Keys in Goon are stored in the structs themselves. Below is an example struct
with a field to specify the id (see the Key Specifications section below for
full documentation).
type User struct {
Id string `datastore:"-" goon:"id"`
Name string
}
Thus, to get a User with id 2:
userid := 2
g := goon.NewGoon(r)
u := &User{Id: userid}
g.Get(u)
Key Specifications
For both the Key and KeyError functions, src must be a S or *S for some
struct type S. The key is extracted based on various fields of S. If a field
of type int64 or string has a struct tag named goon with value "id", it is
used as the key's id. If a field of type *datastore.Key has a struct tag
named goon with value "parent", it is used as the key's parent. If a field
of type string has a struct tag named goon with value "kind", it is used
as the key's kind. The "kind" field supports an optional second parameter
which is the default kind name. If no kind field exists, the struct's name
is used. These fields should all have their datastore field marked as "-".
Example, with kind User:
type User struct {
Id string `datastore:"-" goon:"id"`
Read time.Time
}
Example, with kind U if _kind is the empty string:
type User struct {
_kind string `goon:"kind,U"`
Id string `datastore:"-" goon:"id"`
Read time.Time
}
To override kind of a single entity to UserKind:
u := User{_kind: "UserKind"}
An example with both parent and kind:
type UserData struct {
Id string `datastore:"-" goon:"id"`
_kind string `goon:"kind,UD"`
Parent *datastore.Key `datastore:"-" goon:"parent"`
Data []byte
}
Features
Datastore interaction with: Get, GetMulti, Put, PutMulti, Delete, DeleteMulti, Queries.

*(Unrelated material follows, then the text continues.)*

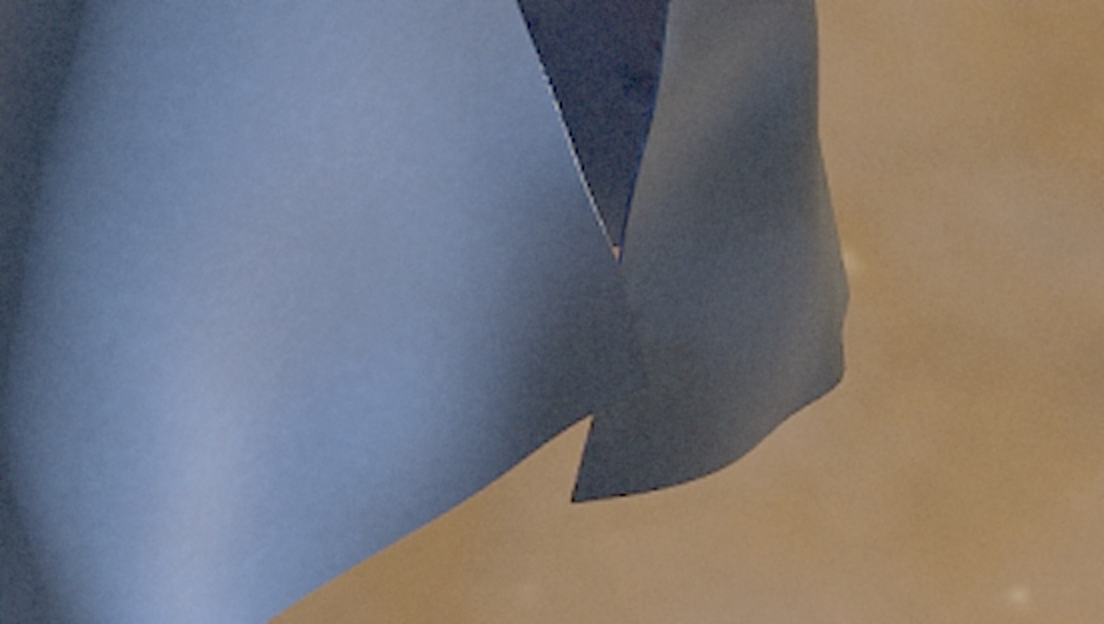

All key-based operations backed by memory and memcache.
Per-request, in-memory cache: fetch the same key twice, the second request is served from local memory.
Intelligent multi support: running GetMulti correctly fetches from memory, then memcache, then the datastore; each tier only sends keys off to the next one if they were missing.

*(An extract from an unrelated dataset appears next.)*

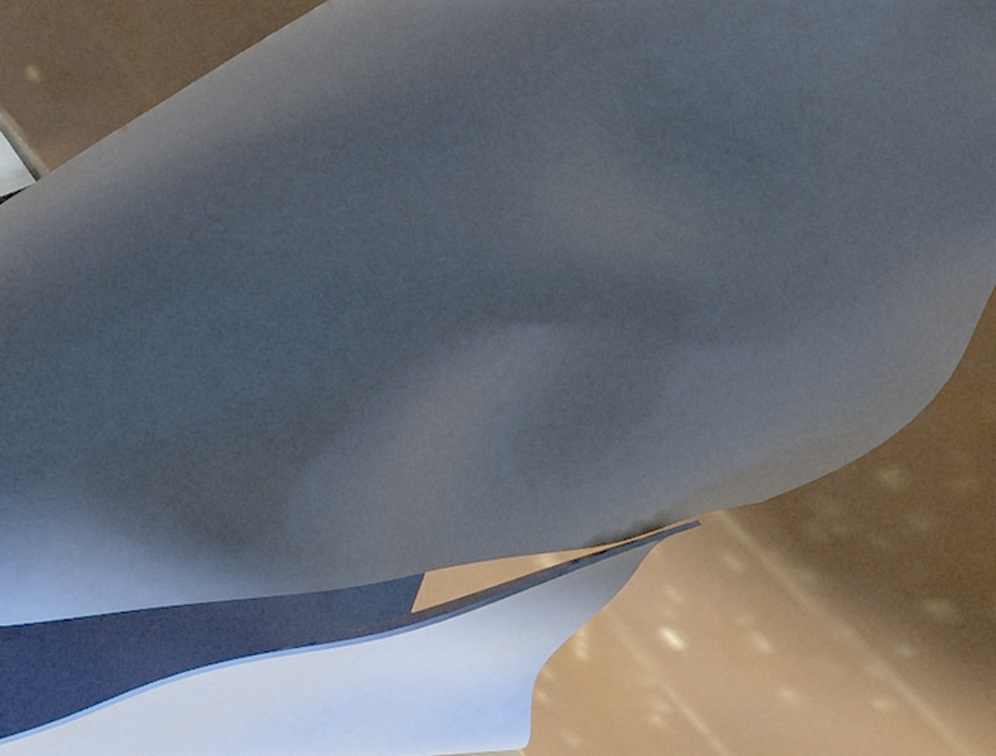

Memcache control variance: long memcache requests are cancelled.
Transactions use a separate context, but locally cache any results on success.

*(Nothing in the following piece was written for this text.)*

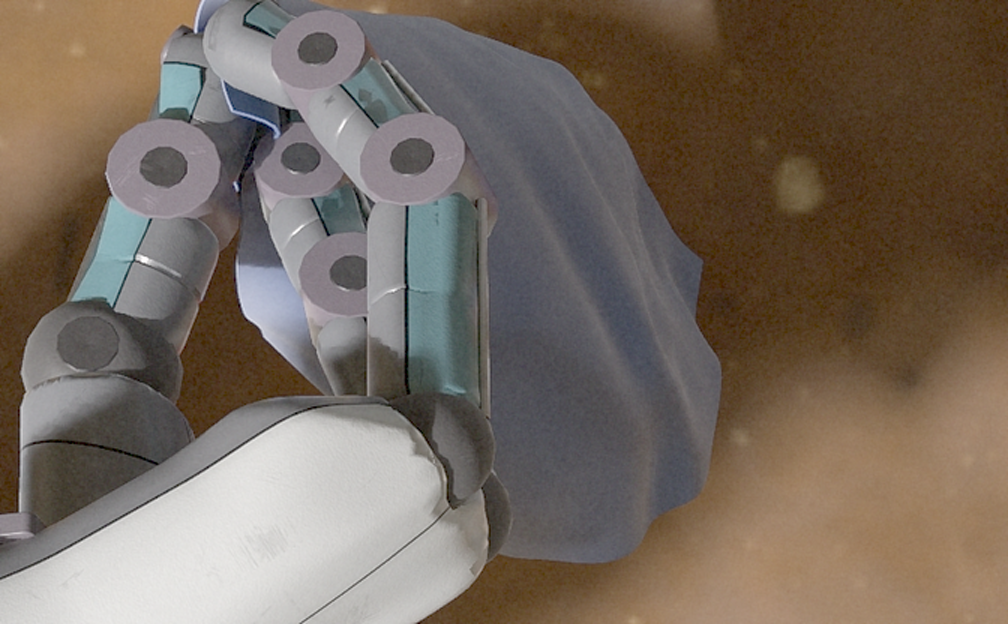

Automatic kind naming: struct names are inferred by reflection, removing the need to manually specify key kinds.
Simpler API than appengine/datastore.
API comparison between goon and datastore
put with incomplete key
datastore:
type Group struct {
Name string
}
c := appengine.NewContext(r)
g := &Group{Name: "name"}
k := datastore.NewIncompleteKey(c, "Group", nil)
err := datastore.Put(c, k, g)
goon:
type Group struct {
Id int64 `datastore:"-" goon:"id"`
Name string
}
n := goon.NewGoon(r)
g := &Group{Name: "name"}
err := n.Put(g)
get with known key
datastore:
type Group struct {
Name string
}
c := appengine.NewContext(r)
g := &Group{}
k := datastore.NewKey(c, "Group", "", 1, nil)
err := datastore.Get(c, k, g)
goon:
type Group struct {
Id int64 `datastore:"-" goon:"id"`
Name string
}
n := goon.NewGoon(r)
g := &Group{Id: 1}
err := n.Get(g)
Memcache Control Variance
Memcache is generally fast. When it is slow, goon will timeout the memcache
requests and proceed to use the datastore directly. The memcache put and
get timeout variables determine how long to wait for various kinds of
requests. The default settings were determined experimentally and should
provide reasonable defaults for most applications.